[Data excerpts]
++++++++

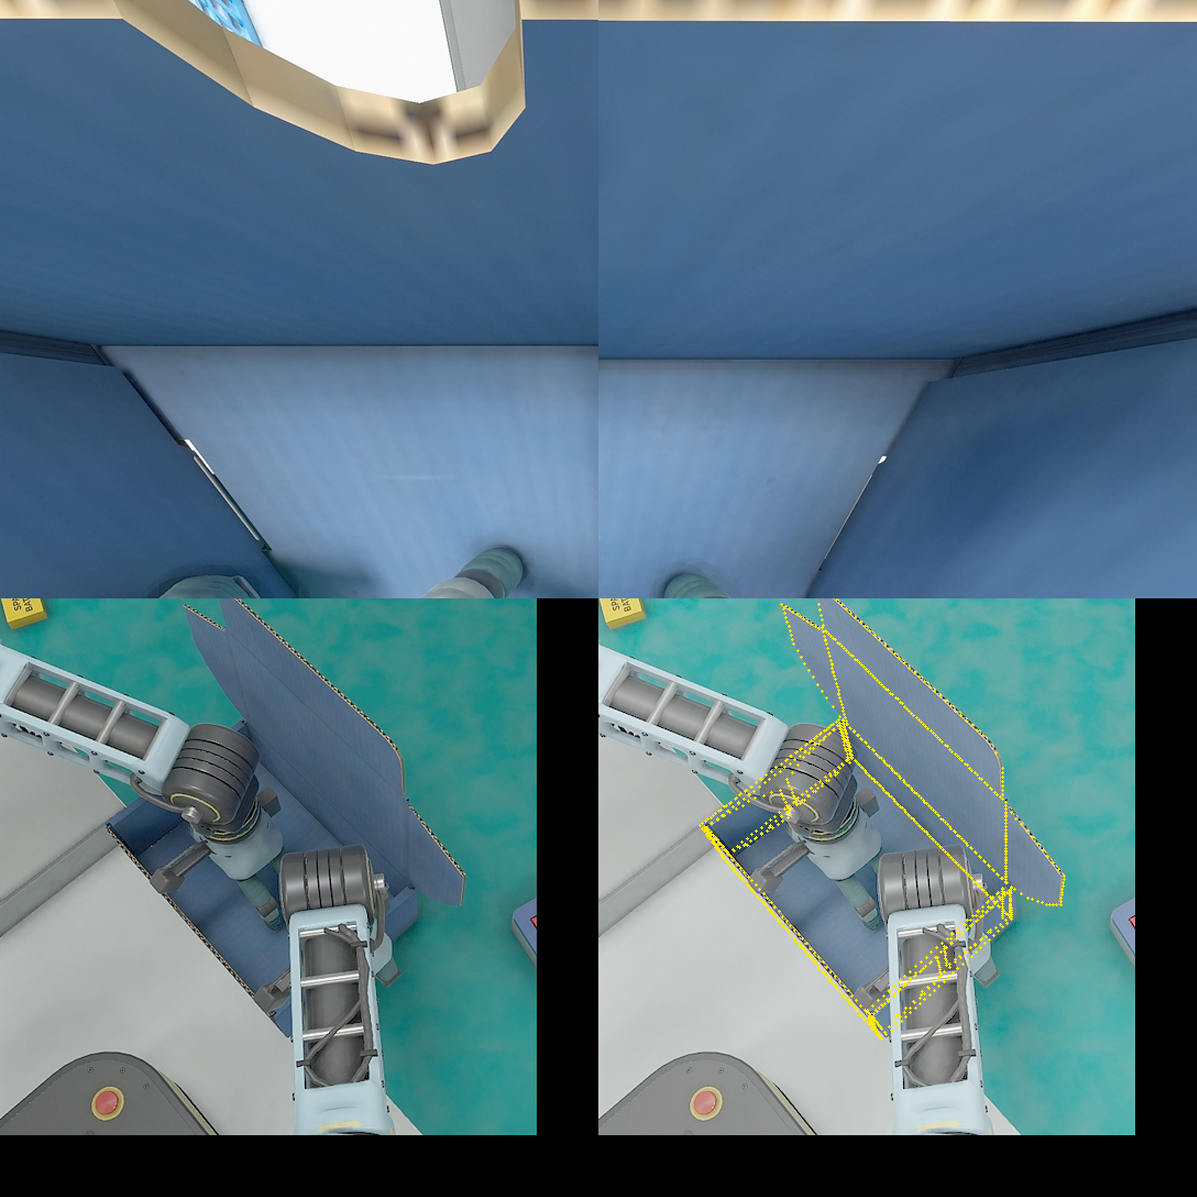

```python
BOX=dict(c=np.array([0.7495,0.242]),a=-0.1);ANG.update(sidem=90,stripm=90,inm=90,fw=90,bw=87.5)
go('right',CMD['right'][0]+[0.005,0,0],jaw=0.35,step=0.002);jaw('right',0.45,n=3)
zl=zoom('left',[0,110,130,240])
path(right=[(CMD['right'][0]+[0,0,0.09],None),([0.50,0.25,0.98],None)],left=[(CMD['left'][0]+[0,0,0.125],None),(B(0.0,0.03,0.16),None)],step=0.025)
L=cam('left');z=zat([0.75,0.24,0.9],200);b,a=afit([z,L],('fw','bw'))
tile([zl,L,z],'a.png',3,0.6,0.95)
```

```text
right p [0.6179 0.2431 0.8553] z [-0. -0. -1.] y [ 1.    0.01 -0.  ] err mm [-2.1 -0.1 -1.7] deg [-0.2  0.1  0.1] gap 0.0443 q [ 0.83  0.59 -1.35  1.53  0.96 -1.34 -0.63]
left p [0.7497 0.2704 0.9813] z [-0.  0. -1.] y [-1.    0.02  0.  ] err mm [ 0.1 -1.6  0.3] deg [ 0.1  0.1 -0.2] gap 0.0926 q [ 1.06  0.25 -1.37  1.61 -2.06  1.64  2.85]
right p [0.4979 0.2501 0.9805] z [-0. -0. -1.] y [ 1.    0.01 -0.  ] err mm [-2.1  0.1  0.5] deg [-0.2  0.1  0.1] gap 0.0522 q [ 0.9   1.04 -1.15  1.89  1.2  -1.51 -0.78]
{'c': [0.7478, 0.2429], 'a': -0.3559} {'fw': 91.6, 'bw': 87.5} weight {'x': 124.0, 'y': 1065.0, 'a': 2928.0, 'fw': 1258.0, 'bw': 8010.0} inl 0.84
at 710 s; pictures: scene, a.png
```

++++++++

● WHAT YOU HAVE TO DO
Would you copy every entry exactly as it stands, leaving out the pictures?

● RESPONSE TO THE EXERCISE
```python
BOX=dict(c=np.array([0.7495,0.242]),a=-0.1);ANG.update(sidem=90,stripm=90,inm=90,fw=90,bw=87.5)
go('right',CMD['right'][0]+[0.005,0,0],jaw=0.35,step=0.002);jaw('right',0.45,n=3)
zl=zoom('left',[0,110,130,240])
path(right=[(CMD['right'][0]+[0,0,0.09],None),([0.50,0.25,0.98],None)],left=[(CMD['left'][0]+[0,0,0.125],None),(B(0.0,0.03,0.16),None)],step=0.025)
L=cam('left');z=zat([0.75,0.24,0.9],200);b,a=afit([z,L],('fw','bw'))
tile([zl,L,z],'a.png',3,0.6,0.95)
```

```text
right p [0.6179 0.2431 0.8553] z [-0. -0. -1.] y [ 1.    0.01 -0.  ] err mm [-2.1 -0.1 -1.7] deg [-0.2  0.1  0.1] gap 0.0443 q [ 0.83  0.59 -1.35  1.53  0.96 -1.34 -0.63]
left p [0.7497 0.2704 0.9813] z [-0.  0. -1.] y [-1.    0.02  0.  ] err mm [ 0.1 -1.6  0.3] deg [ 0.1  0.1 -0.2] gap 0.0926 q [ 1.06  0.25 -1.37  1.61 -2.06  1.64  2.85]
right p [0.4979 0.2501 0.9805] z [-0. -0. -1.] y [ 1.    0.01 -0.  ] err mm [-2.1  0.1  0.5] deg [-0.2  0.1  0.1] gap 0.0522 q [ 0.9   1.04 -1.15  1.89  1.2  -1.51 -0.78]
{'c': [0.7478, 0.2429], 'a': -0.3559} {'fw': 91.6, 'bw': 87.5} weight {'x': 124.0, 'y': 1065.0, 'a': 2928.0, 'fw': 1258.0, 'bw': 8010.0} inl 0.84
at 710 s; pictures: scene, a.png
```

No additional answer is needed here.